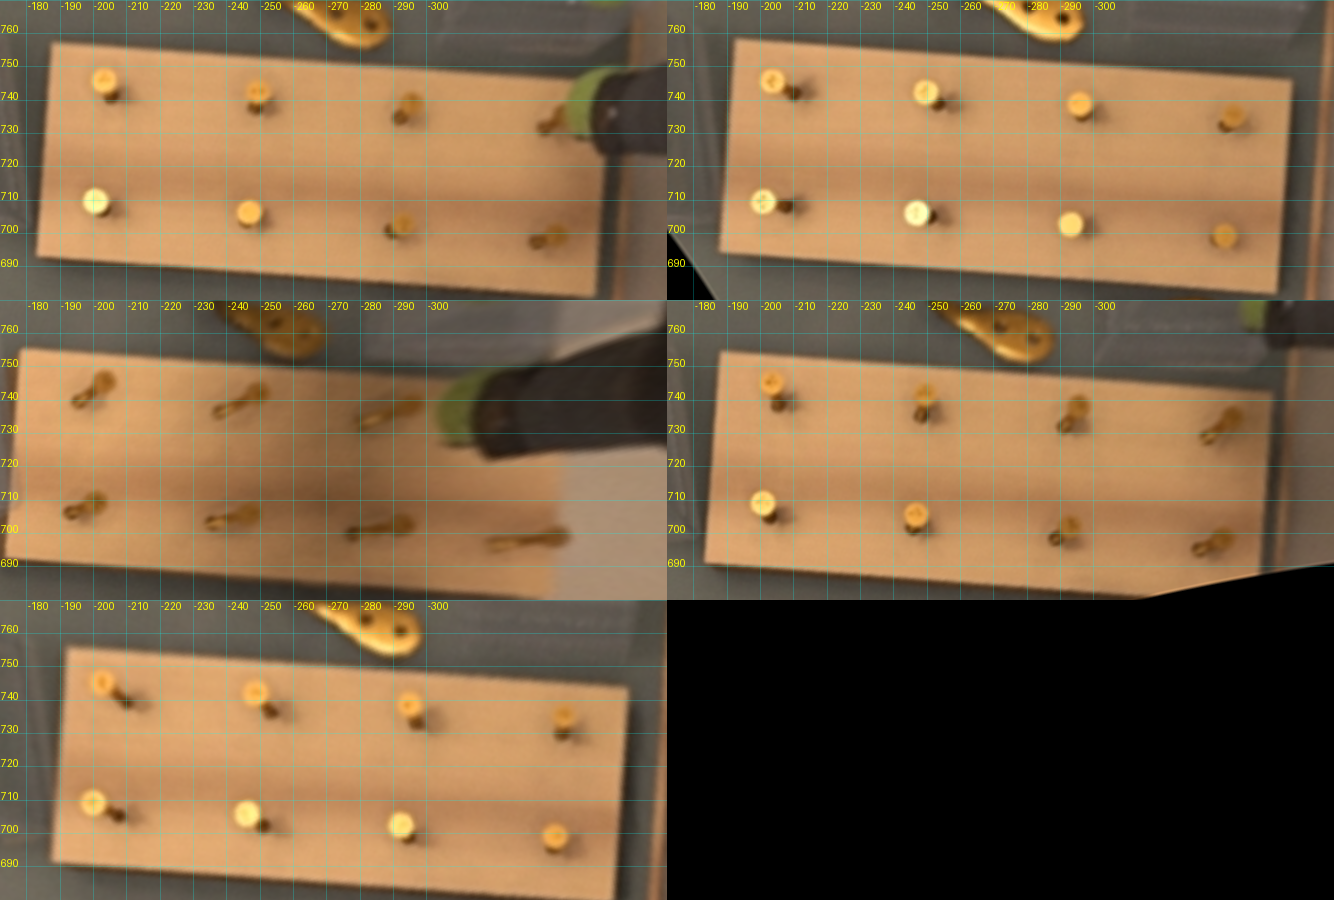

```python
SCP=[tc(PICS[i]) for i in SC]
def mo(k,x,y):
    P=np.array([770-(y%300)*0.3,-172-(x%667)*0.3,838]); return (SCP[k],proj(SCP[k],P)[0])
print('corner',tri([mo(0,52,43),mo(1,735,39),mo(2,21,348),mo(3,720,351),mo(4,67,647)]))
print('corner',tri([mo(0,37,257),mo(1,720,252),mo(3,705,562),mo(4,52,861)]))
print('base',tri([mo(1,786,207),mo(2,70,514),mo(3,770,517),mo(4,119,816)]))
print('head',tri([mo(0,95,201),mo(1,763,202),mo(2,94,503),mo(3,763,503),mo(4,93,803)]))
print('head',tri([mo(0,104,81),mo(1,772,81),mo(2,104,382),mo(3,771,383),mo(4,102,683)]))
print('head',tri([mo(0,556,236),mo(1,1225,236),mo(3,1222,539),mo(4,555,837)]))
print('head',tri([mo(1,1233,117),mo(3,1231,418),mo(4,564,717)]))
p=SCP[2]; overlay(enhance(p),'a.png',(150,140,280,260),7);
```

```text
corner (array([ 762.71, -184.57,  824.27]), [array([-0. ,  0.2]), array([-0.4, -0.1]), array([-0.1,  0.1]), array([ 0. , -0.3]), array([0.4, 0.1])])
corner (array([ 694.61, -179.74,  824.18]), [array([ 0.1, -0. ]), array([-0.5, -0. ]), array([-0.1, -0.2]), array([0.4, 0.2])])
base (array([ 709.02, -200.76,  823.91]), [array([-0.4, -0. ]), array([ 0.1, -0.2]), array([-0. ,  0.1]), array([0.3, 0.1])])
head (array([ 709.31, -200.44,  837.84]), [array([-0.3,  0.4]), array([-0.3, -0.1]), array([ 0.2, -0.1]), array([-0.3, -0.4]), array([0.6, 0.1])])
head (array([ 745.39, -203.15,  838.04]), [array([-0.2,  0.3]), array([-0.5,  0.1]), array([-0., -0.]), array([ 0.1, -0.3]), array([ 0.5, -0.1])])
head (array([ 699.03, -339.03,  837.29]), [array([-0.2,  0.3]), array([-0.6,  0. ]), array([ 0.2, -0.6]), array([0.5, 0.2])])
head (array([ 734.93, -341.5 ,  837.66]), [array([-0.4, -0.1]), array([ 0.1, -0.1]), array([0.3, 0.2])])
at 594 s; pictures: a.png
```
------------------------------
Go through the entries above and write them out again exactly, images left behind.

```python
SCP=[tc(PICS[i]) for i in SC]
def mo(k,x,y):
    P=np.array([770-(y%300)*0.3,-172-(x%667)*0.3,838]); return (SCP[k],proj(SCP[k],P)[0])
print('corner',tri([mo(0,52,43),mo(1,735,39),mo(2,21,348),mo(3,720,351),mo(4,67,647)]))
print('corner',tri([mo(0,37,257),mo(1,720,252),mo(3,705,562),mo(4,52,861)]))
print('base',tri([mo(1,786,207),mo(2,70,514),mo(3,770,517),mo(4,119,816)]))
print('head',tri([mo(0,95,201),mo(1,763,202),mo(2,94,503),mo(3,763,503),mo(4,93,803)]))
print('head',tri([mo(0,104,81),mo(1,772,81),mo(2,104,382),mo(3,771,383),mo(4,102,683)]))
print('head',tri([mo(0,556,236),mo(1,1225,236),mo(3,1222,539),mo(4,555,837)]))
print('head',tri([mo(1,1233,117),mo(3,1231,418),mo(4,564,717)]))
p=SCP[2]; overlay(enhance(p),'a.png',(150,140,280,260),7);
```

```text
corner (array([ 762.71, -184.57,  824.27]), [array([-0. ,  0.2]), array([-0.4, -0.1]), array([-0.1,  0.1]), array([ 0. , -0.3]), array([0.4, 0.1])])
corner (array([ 694.61, -179.74,  824.18]), [array([ 0.1, -0. ]), array([-0.5, -0. ]), array([-0.1, -0.2]), array([0.4, 0.2])])
base (array([ 709.02, -200.76,  823.91]), [array([-0.4, -0. ]), array([ 0.1, -0.2]), array([-0. ,  0.1]), array([0.3, 0.1])])
head (array([ 709.31, -200.44,  837.84]), [array([-0.3,  0.4]), array([-0.3, -0.1]), array([ 0.2, -0.1]), array([-0.3, -0.4]), array([0.6, 0.1])])
head (array([ 745.39, -203.15,  838.04]), [array([-0.2,  0.3]), array([-0.5,  0.1]), array([-0., -0.]), array([ 0.1, -0.3]), array([ 0.5, -0.1])])
head (array([ 699.03, -339.03,  837.29]), [array([-0.2,  0.3]), array([-0.6,  0. ]), array([ 0.2, -0.6]), array([0.5, 0.2])])
head (array([ 734.93, -341.5 ,  837.66]), [array([-0.4, -0.1]), array([ 0.1, -0.1]), array([0.3, 0.2])])
at 594 s; pictures: a.png
```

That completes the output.